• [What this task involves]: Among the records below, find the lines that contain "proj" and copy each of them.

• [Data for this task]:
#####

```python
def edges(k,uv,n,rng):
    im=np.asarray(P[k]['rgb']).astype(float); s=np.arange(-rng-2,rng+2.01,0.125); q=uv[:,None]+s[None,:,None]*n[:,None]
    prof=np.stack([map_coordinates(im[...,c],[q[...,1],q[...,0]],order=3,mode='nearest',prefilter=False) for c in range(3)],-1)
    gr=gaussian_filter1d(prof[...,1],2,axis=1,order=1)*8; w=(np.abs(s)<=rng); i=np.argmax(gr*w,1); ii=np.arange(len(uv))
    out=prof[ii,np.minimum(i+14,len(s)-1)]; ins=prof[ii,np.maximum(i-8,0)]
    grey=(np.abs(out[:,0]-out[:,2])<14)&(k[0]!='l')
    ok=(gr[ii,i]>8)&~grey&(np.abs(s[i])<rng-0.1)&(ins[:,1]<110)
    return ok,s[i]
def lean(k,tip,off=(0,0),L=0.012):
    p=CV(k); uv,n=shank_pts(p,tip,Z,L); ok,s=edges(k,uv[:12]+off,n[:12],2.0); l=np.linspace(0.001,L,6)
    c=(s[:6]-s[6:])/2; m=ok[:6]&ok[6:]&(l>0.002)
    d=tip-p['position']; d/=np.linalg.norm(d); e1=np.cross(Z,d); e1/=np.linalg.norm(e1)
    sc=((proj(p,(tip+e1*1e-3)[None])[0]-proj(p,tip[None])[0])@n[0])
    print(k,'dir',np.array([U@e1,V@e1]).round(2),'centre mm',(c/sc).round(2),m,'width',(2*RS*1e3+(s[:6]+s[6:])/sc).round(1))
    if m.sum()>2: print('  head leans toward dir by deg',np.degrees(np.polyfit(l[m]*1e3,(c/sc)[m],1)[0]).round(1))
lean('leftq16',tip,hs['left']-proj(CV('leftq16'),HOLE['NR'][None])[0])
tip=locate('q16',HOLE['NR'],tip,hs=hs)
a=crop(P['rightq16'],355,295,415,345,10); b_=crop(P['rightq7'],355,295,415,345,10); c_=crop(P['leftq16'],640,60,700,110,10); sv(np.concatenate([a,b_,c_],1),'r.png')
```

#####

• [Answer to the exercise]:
    sc=((proj(p,(tip+e1*1e-3)[None])[0]-proj(p,tip[None])[0])@n[0])
lean('leftq16',tip,hs['left']-proj(CV('leftq16'),HOLE['NR'][None])[0])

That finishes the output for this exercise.